Книги

Лермонтов в Москве. Эссе

22
18
20
22
24
26
28
30

Под ним струя светлей лазури,

Над ним луч солнца золотой…

А он, мятежный, просит бури.

Как будто в бурях есть покой!

Часть вторая

НА ПУТИ К ВЕРШИНАМ

Глава I

«ПАНОРАМА МОСКВЫ»

B Петербургском университете Лермонтову не зачли двух лет, которые он пробыл в Московском. Под влиянием петербургских родственников он решил поступить в школу гвардейских подпрапорщиков и кавалерийских юнкеров. В школе этой, бывшей раньше чем-то вроде военного университета, при Николае I был введен режим шагистики и муштры. В ее стенах разрешалось теперь читать только установленные учебники. В то же время начальство смотрело сквозь пальцы на грубые развлечения юнкеров, отвлекавшие молодежь от вольнодумства. В письме к Марии Александровне Лопухиной два года, которые ему предстояло провести в школе, Лермонтов назвал «своим будущим заключением». Поступивший туда вместе с ним его друг В. Шеншин в письме профессору Московского университета резко отозвался о юнкерах и нравах школы. Письмо было перехвачено, и в III отделении завели особое дело «По письму воспитанника школы Гвард. подпрапорщиков В. Шеншина, писавшего о товарищах своих в выражениях оскорбительных».

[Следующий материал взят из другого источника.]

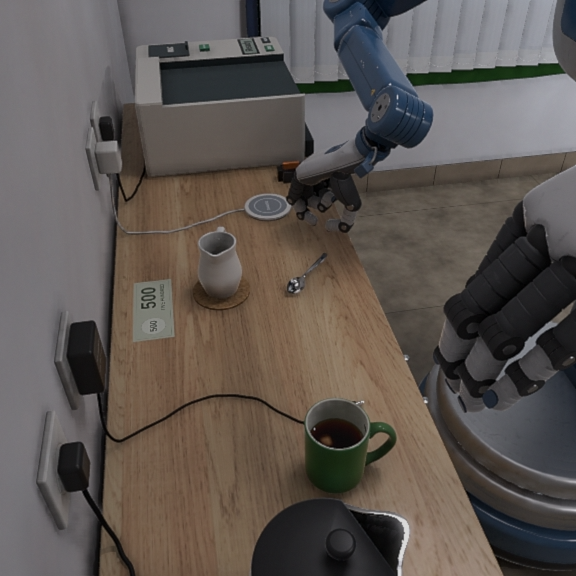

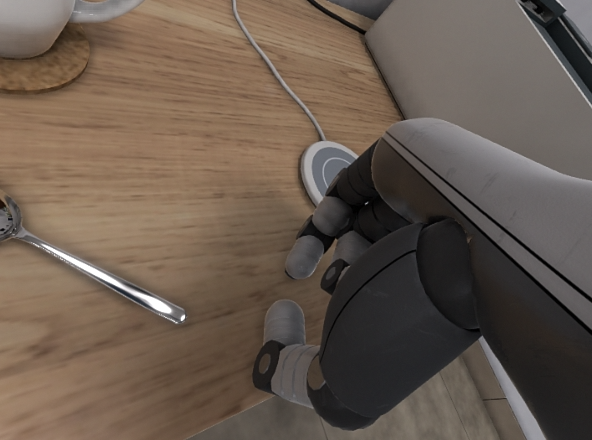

«Третье отделение» организовано Николаем I при «его собственной императорского величества канцелярии» специально для борьбы с вольнодумством. Со всех концов России туда поступали доносы - «изветы» и «наветы». Самые заглавия дел красноречивы: «О вольнодумстве будто бы», «о пасквильных стихах» и «предосудительных разговорах» или о том, что «некто не совсем предан правительству». Создавалось дело по письму такого-то «о разговорах под его окошком о каком-то обществе» или «по слухам» насчет такого-то, «будто бы разговаривавшего о французской революции». Было много дел «по прикосновенности с государственными преступниками», то есть по связи с декабристами, на которые накладывалась резолюция присоединить к делу 1826 года.

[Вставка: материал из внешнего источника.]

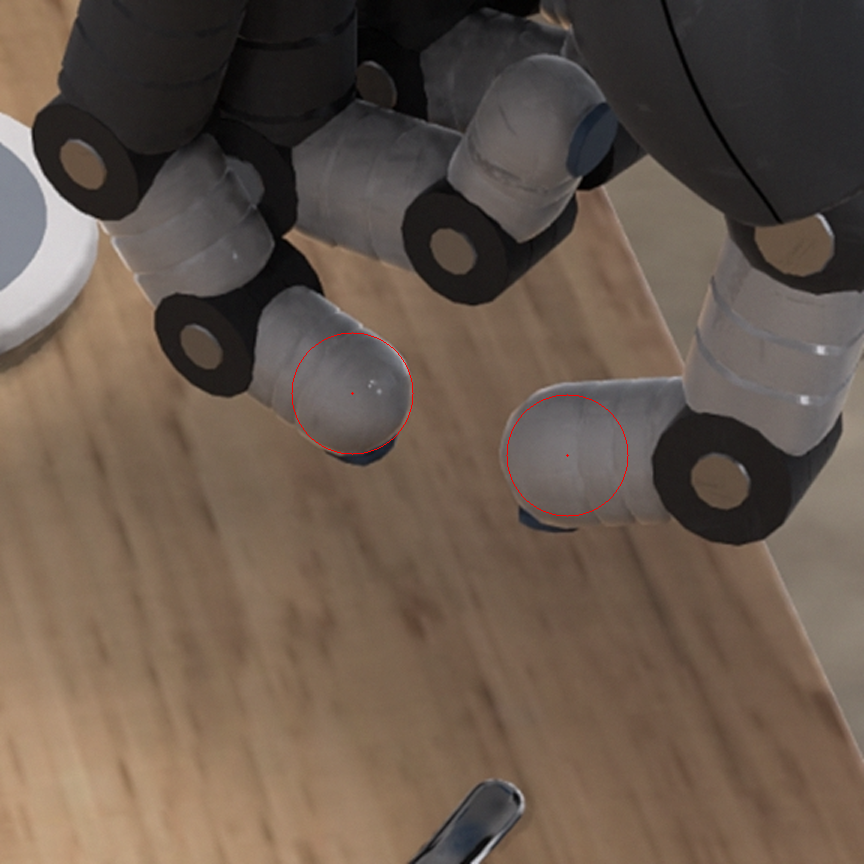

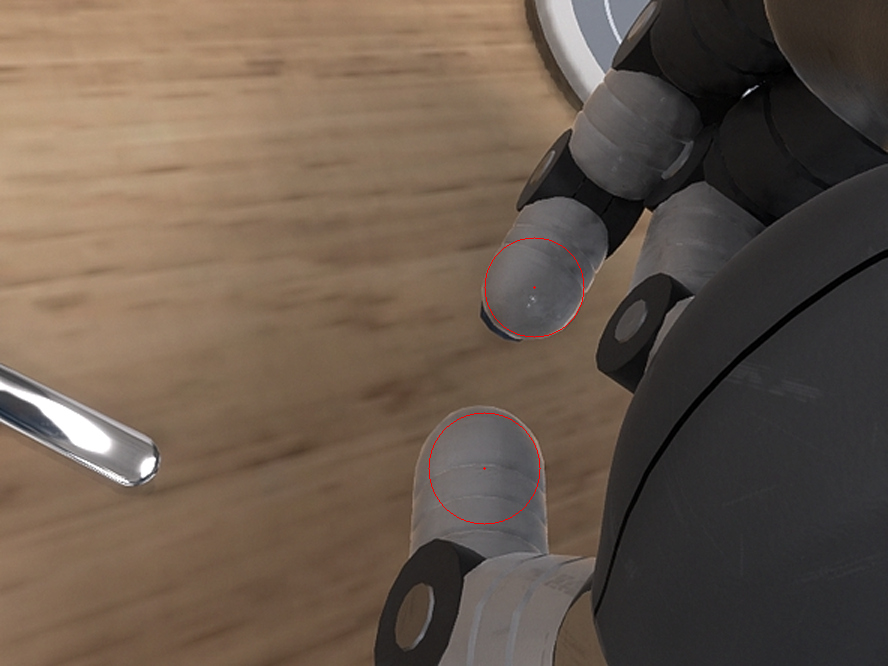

«Будущее заключение» ломало жизнь Лермонтова, отрывало его от литературного труда. «Мужайтесь!» - писала Мария Александровна, предлагала хранить его рукописи и старалась укрепить надежду, что военная служба не помешает ему быть поэтом. Письма старшей Лопухиной будут служить ему поддержкой и в дальнейшем. В ее письме от 12 октября 1832 года рисуется образ Лермонтова с «любящим сердцем», увлекающейся натурой, «добрым характером». По переписке с М. А. Лопухиной, как по переписке с М. А. Шан-Гирей, можно судить о переменах, которые происходили с Лермонтовым.

«С тех пор как я не писал к вам, так много произошло во мне, так много странного, что, право, не знаю, каким путем идти мне, путем порока или глупости… - писал Лермонтов Марии Александровне 19 июня 1833 года. - Знаю, что вы станете меня увещевать, постараетесь утешить, - это было бы напрасно! Я счастливее, чем когда-либо, веселее любого пьяницы, распевающего на улице! Вас коробит от этих выражений; но увы! Скажи, с кем ты водишься - и я скажу, кто ты». Последние слова были подчеркнуты.

…«Моя будущность, блистательная на вид, в сущности, пошла и пуста… - писал он ей же по окончании военной школы 23 декабря 1834 года, - с каждым днем я все больше убеждаюсь, что из меня никогда ничего не выйдет: со всеми моими прекрасными мечтаниями и неудачными шагами на жизненном пути… может быть, и теперь вы пожелаете ласковыми словами разогнать холодную иронию, которая неудержимо прокрадывается мне в душу, как вода просачивается в разбитое судно».

В письме от 12 декабря 1832 года, получив «дурные новости» о поступлении Лермонтова в военную школу, Мария Александровна упрекает своего друга в стремительности решения. Она считает, что его надоумил это сделать Алексей Столыпин, и дальше дает совет избегать «…ту молодежь, которая бравирует всякими выходками и ставит себе в заслугу глупое фанфаронство. Умный человек, - пишет она, - должен быть выше всех этих мелочей; не заслуга, а наоборот, это хорошо только для мелких умов, предоставьте им это и следуйте своим путем».

А. А. Столыпин-Монго.

Акварель художника Марта. 1840-е гг.

Алексей Столыпин (1816 - 1858) - родственник Лермонтова, товарищ по гвардейской школе и лейб-гвардии гусарскому полку, получивший прозвище Монго от клички одной породистой собаки. Позднее гусарская лихость Монго, его кутежи и всевозможные похождения, несмотря на предупреждения Марии Александровны, некоторое время привлекали Лермонтова, что нашло отражение в одноименной поэме «Монго» (1836), где герой идеализирован по сравнению с прототипом.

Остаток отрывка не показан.